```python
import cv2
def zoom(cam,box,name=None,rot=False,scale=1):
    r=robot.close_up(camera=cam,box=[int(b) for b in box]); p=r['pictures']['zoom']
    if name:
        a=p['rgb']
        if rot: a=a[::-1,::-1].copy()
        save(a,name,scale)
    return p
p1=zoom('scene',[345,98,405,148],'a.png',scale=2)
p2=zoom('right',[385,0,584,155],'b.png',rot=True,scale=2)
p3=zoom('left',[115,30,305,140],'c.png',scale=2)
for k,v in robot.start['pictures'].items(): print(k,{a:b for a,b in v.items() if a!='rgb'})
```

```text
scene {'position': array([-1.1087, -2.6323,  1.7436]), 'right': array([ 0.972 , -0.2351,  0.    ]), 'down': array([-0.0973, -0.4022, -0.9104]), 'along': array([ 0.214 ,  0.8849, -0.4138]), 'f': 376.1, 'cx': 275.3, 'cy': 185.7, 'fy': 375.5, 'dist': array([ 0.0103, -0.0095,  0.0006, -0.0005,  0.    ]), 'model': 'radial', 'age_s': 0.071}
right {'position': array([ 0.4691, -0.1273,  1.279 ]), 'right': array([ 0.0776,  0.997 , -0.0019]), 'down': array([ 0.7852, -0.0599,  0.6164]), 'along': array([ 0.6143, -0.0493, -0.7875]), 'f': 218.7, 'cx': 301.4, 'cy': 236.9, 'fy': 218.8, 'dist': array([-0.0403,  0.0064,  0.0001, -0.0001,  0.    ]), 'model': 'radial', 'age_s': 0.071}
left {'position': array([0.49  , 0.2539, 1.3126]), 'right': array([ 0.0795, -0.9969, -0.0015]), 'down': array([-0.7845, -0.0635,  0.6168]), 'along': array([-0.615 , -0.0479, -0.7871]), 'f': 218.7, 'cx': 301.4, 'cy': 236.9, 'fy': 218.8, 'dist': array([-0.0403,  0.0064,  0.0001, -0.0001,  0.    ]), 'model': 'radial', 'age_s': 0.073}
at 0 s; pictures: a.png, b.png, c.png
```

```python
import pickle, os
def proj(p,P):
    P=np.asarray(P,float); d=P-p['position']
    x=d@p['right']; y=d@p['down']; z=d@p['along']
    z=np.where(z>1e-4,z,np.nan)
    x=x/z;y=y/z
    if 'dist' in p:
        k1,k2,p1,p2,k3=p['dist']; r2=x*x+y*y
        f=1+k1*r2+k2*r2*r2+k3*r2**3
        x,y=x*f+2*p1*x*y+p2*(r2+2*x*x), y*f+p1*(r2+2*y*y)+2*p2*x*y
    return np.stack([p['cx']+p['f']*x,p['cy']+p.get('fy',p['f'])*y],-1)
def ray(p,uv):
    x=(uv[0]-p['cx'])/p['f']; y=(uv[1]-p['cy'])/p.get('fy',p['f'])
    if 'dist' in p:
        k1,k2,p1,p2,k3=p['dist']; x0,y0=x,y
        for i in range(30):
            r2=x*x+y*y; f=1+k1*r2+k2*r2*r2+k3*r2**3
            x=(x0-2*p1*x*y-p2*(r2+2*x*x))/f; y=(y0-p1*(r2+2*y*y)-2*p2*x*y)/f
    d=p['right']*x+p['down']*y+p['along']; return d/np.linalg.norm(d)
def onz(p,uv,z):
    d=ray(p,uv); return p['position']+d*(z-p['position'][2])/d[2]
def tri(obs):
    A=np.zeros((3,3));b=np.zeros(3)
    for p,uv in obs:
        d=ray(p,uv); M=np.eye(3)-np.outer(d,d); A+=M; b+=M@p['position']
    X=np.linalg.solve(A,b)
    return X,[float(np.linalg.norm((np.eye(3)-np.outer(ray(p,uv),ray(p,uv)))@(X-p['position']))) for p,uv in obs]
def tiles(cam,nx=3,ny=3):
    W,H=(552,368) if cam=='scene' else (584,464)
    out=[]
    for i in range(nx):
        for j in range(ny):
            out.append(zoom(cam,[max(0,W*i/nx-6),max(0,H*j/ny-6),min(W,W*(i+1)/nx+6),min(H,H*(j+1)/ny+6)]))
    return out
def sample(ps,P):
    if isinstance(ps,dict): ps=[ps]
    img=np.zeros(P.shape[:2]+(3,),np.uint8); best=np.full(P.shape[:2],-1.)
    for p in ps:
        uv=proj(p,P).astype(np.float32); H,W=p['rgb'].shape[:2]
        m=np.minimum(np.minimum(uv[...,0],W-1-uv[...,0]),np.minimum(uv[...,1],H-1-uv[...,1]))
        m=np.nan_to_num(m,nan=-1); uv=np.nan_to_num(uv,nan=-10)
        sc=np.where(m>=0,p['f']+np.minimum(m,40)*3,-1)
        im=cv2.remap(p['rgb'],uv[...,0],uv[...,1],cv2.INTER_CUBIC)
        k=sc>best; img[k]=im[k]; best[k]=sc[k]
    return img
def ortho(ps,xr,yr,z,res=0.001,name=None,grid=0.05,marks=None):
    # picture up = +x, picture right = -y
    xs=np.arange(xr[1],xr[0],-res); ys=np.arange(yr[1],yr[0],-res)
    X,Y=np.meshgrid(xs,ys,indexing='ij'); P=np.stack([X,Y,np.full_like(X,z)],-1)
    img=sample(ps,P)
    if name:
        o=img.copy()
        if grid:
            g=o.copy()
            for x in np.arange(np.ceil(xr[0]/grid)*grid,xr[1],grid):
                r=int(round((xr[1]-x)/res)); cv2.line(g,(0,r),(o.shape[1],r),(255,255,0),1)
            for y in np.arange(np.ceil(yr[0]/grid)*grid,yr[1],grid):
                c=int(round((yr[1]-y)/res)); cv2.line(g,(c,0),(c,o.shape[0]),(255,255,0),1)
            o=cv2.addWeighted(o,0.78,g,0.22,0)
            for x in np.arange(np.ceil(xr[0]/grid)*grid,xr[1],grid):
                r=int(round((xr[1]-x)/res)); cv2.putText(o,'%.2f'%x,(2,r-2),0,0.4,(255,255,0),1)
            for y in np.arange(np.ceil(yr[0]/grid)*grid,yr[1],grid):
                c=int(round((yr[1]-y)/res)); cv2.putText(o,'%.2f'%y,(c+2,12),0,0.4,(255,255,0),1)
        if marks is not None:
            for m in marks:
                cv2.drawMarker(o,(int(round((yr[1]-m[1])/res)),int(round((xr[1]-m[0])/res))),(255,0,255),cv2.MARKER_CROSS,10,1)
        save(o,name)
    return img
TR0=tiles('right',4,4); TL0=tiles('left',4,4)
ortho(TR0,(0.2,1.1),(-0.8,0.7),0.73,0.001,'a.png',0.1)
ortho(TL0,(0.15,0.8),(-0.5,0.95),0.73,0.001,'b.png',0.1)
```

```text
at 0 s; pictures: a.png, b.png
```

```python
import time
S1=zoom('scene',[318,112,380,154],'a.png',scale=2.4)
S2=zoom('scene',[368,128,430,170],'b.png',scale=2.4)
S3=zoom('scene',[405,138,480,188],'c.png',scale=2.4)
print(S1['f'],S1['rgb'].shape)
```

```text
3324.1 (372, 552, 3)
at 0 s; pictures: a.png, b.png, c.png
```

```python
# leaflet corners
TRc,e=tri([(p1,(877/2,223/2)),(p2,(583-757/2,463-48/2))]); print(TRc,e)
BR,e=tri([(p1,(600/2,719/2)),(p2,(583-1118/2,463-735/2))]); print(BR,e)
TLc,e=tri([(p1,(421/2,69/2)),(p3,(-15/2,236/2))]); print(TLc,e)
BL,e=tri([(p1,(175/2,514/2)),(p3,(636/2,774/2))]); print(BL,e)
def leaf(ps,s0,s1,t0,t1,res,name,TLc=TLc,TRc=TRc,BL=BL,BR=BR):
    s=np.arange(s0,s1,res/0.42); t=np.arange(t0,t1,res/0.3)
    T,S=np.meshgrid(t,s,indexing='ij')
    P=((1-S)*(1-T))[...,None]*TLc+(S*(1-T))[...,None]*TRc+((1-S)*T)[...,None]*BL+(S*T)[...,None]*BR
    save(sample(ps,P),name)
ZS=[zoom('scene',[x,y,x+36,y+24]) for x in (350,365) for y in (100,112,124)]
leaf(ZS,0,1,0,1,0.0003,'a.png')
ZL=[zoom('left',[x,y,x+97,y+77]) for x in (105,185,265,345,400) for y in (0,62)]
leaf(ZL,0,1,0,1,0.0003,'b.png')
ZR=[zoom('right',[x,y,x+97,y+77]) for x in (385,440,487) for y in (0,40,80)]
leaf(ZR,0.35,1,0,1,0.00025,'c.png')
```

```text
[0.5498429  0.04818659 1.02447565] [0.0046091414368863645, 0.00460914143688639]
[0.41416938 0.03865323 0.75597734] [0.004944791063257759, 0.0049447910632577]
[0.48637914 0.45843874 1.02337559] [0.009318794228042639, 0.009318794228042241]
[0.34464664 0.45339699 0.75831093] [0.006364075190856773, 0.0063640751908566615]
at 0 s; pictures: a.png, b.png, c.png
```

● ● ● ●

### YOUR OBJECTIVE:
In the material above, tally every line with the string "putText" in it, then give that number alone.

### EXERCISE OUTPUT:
2